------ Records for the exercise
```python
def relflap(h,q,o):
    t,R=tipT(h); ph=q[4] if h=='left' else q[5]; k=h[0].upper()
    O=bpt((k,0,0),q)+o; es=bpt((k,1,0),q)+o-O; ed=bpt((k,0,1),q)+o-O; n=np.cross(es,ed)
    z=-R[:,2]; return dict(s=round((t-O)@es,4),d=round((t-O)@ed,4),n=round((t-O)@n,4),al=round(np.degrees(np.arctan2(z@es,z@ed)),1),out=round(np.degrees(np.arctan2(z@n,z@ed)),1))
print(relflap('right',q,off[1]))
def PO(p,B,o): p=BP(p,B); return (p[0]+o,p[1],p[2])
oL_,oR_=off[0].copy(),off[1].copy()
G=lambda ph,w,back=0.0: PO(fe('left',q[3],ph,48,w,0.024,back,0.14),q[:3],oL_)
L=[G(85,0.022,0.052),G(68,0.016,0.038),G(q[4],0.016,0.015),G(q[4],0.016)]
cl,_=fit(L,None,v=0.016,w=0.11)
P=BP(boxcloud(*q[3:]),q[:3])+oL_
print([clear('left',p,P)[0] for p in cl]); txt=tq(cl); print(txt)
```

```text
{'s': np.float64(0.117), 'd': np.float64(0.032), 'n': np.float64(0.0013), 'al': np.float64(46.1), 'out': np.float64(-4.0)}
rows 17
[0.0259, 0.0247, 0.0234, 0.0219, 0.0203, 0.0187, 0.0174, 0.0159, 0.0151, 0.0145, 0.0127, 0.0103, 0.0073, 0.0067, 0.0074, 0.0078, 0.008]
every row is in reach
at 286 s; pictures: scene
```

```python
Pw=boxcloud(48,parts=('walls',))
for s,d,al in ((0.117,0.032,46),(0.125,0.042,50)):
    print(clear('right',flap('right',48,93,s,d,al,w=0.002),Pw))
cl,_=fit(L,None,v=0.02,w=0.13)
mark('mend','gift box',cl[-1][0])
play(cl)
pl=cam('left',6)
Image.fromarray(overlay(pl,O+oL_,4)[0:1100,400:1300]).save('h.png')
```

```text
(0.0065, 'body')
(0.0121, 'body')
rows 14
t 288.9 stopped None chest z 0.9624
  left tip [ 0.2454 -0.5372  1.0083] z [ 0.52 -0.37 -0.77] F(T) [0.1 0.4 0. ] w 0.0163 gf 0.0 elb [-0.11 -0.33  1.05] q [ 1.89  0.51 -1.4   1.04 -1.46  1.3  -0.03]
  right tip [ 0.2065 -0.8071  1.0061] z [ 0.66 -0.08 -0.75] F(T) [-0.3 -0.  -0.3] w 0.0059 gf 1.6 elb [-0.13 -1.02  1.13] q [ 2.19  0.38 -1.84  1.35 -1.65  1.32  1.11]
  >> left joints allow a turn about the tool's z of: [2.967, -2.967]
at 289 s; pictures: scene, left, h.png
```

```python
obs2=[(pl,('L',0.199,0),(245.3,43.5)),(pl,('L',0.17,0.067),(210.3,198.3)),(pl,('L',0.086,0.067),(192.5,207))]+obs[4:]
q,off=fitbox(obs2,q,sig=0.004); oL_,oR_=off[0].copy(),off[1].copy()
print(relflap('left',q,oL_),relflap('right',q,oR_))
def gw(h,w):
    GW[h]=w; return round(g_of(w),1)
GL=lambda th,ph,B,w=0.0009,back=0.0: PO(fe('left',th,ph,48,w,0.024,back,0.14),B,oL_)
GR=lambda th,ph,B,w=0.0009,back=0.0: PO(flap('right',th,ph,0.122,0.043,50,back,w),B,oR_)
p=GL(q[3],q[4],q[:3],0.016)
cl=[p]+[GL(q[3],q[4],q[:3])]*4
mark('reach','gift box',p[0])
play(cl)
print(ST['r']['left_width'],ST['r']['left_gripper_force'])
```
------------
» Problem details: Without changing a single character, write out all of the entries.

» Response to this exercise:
```python
def relflap(h,q,o):
    t,R=tipT(h); ph=q[4] if h=='left' else q[5]; k=h[0].upper()
    O=bpt((k,0,0),q)+o; es=bpt((k,1,0),q)+o-O; ed=bpt((k,0,1),q)+o-O; n=np.cross(es,ed)
    z=-R[:,2]; return dict(s=round((t-O)@es,4),d=round((t-O)@ed,4),n=round((t-O)@n,4),al=round(np.degrees(np.arctan2(z@es,z@ed)),1),out=round(np.degrees(np.arctan2(z@n,z@ed)),1))
print(relflap('right',q,off[1]))
def PO(p,B,o): p=BP(p,B); return (p[0]+o,p[1],p[2])
oL_,oR_=off[0].copy(),off[1].copy()
G=lambda ph,w,back=0.0: PO(fe('left',q[3],ph,48,w,0.024,back,0.14),q[:3],oL_)
L=[G(85,0.022,0.052),G(68,0.016,0.038),G(q[4],0.016,0.015),G(q[4],0.016)]
cl,_=fit(L,None,v=0.016,w=0.11)
P=BP(boxcloud(*q[3:]),q[:3])+oL_
print([clear('left',p,P)[0] for p in cl]); txt=tq(cl); print(txt)
```

```text
{'s': np.float64(0.117), 'd': np.float64(0.032), 'n': np.float64(0.0013), 'al': np.float64(46.1), 'out': np.float64(-4.0)}
rows 17
[0.0259, 0.0247, 0.0234, 0.0219, 0.0203, 0.0187, 0.0174, 0.0159, 0.0151, 0.0145, 0.0127, 0.0103, 0.0073, 0.0067, 0.0074, 0.0078, 0.008]
every row is in reach
at 286 s; pictures: scene
```

```python
Pw=boxcloud(48,parts=('walls',))
for s,d,al in ((0.117,0.032,46),(0.125,0.042,50)):
    print(clear('right',flap('right',48,93,s,d,al,w=0.002),Pw))
cl,_=fit(L,None,v=0.02,w=0.13)
mark('mend','gift box',cl[-1][0])
play(cl)
pl=cam('left',6)
Image.fromarray(overlay(pl,O+oL_,4)[0:1100,400:1300]).save('h.png')
```

```text
(0.0065, 'body')
(0.0121, 'body')
rows 14
t 288.9 stopped None chest z 0.9624
  left tip [ 0.2454 -0.5372  1.0083] z [ 0.52 -0.37 -0.77] F(T) [0.1 0.4 0. ] w 0.0163 gf 0.0 elb [-0.11 -0.33  1.05] q [ 1.89  0.51 -1.4   1.04 -1.46  1.3  -0.03]
  right tip [ 0.2065 -0.8071  1.0061] z [ 0.66 -0.08 -0.75] F(T) [-0.3 -0.  -0.3] w 0.0059 gf 1.6 elb [-0.13 -1.02  1.13] q [ 2.19  0.38 -1.84  1.35 -1.65  1.32  1.11]
  >> left joints allow a turn about the tool's z of: [2.967, -2.967]
at 289 s; pictures: scene, left, h.png
```

```python
obs2=[(pl,('L',0.199,0),(245.3,43.5)),(pl,('L',0.17,0.067),(210.3,198.3)),(pl,('L',0.086,0.067),(192.5,207))]+obs[4:]
q,off=fitbox(obs2,q,sig=0.004); oL_,oR_=off[0].copy(),off[1].copy()
print(relflap('left',q,oL_),relflap('right',q,oR_))
def gw(h,w):
    GW[h]=w; return round(g_of(w),1)
GL=lambda th,ph,B,w=0.0009,back=0.0: PO(fe('left',th,ph,48,w,0.024,back,0.14),B,oL_)
GR=lambda th,ph,B,w=0.0009,back=0.0: PO(flap('right',th,ph,0.122,0.043,50,back,w),B,oR_)
p=GL(q[3],q[4],q[:3],0.016)
cl=[p]+[GL(q[3],q[4],q[:3])]*4
mark('reach','gift box',p[0])
play(cl)
print(ST['r']['left_width'],ST['r']['left_gripper_force'])
```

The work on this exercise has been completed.